Wind River – un regard certain

Cory Lambert est pisteur dans la réserve indienne de Wind River, perdue dans l’immensité sauvage du Wyoming. Lorsqu’il découvre le corps d’une femme en pleine nature, le FBI envoie une jeune recrue élucider ce meurtre. Fortement lié à la communauté amérindienne, il va l’aider à mener l’enquête dans ce milieu hostile, ravagé par la violence et l’isolement, où la loi des hommes s’estompe face à celle impitoyable de la nature…

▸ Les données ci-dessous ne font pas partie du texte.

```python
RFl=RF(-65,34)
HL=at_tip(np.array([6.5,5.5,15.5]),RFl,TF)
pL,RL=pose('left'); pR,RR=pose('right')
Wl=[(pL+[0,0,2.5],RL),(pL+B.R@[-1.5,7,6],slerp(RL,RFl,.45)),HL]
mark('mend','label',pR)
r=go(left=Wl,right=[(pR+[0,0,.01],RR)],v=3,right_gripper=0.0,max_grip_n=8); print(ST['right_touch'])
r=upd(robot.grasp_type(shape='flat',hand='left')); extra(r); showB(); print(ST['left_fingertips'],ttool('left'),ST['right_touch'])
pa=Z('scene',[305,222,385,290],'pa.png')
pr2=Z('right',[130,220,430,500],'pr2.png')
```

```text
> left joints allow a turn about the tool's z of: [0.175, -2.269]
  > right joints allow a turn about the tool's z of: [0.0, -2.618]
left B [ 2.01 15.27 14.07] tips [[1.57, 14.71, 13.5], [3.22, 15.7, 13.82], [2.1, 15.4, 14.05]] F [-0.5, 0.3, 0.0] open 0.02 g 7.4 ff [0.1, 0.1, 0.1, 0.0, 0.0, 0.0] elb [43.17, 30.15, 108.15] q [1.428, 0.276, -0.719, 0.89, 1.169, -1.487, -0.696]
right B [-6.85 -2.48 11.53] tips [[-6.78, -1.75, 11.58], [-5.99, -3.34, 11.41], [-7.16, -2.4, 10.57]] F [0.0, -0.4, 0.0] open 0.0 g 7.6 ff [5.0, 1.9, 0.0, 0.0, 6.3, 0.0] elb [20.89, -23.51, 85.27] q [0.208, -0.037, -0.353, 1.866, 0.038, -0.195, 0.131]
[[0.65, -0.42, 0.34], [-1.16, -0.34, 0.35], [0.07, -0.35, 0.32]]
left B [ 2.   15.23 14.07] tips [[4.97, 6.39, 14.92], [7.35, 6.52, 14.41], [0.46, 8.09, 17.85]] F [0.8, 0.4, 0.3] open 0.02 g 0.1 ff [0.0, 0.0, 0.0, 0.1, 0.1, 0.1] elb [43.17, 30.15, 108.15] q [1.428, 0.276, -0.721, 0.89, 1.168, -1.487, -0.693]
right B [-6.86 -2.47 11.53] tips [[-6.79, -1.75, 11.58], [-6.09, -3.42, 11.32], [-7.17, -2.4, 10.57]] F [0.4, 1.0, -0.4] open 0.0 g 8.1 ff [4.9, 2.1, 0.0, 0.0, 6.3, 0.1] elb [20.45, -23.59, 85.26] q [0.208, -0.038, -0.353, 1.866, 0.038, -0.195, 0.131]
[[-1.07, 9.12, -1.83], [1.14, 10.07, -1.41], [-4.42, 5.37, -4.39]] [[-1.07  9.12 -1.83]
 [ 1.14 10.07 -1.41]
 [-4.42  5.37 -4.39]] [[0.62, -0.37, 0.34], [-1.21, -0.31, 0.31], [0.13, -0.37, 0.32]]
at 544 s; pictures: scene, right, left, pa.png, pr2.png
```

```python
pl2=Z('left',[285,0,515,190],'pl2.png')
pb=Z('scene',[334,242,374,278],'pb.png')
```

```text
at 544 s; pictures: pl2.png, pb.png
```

Très à sa place en sélection Un Certain Regard, Wind River propose un arrêt sur un fait méconnu : les viols et disparitions de femmes indiennes aux Etats-Unis qui ne font pas l’objet d’un traitement identique aux viols et disparitions des femmes américaines. Partant de ce fait, le cinéaste Taylor Sheridan propose un récit qui lui permet de filmer des contrées froides, dans la réserve de Wind River. Le rythme choisi est peu conventionnel, volontairement lent (et pesant) quand il s’agit d’introduire le contexte, d’inscrire le décor et les conditions de vie comme point de départ, subitement survitaminé à l’américaine quand il s’agit de résoudre comme des hommes américains – pan pan pan pan, quoi qu’un tireur d’élite le fasse avec moins de panache mais plus de précision  – le problème qui se pose.

Le scénario lui même contribue à cette non conventionnalité – ce fameux regard – en livrant son coupable, d’un coup d’un seul, sans effet d’annonce ni indices prémonitoires à mi-récit; en laissant entendre une histoire d’amour naissante entre les deux protagonistes principaux, le chasseur écolo que les loups et pumas craignent jusque dans leur tanière, interprété par un Jeremy Renner moins démonstratif – et en ceci très intéressant – que dans les navets à grands succès dans lesquels il a pu se commettre,  et l’agent FBI néophyte mais déterminée, perdue dans une galère où le froid et le mâle règnent, et qui aura besoin qu’on l’épaule –Elisabeth Olsen assez quelconque sans démériter.

Wind River

Wind River s’est vu récompensé du prix de la mise en scène par le jury emmené par Uma Thurman, probablement pour la prouesse d’avoir su faire transparaître à l’écran l’immaculée blancheur de cette contrée glaciale. Pourquoi pas.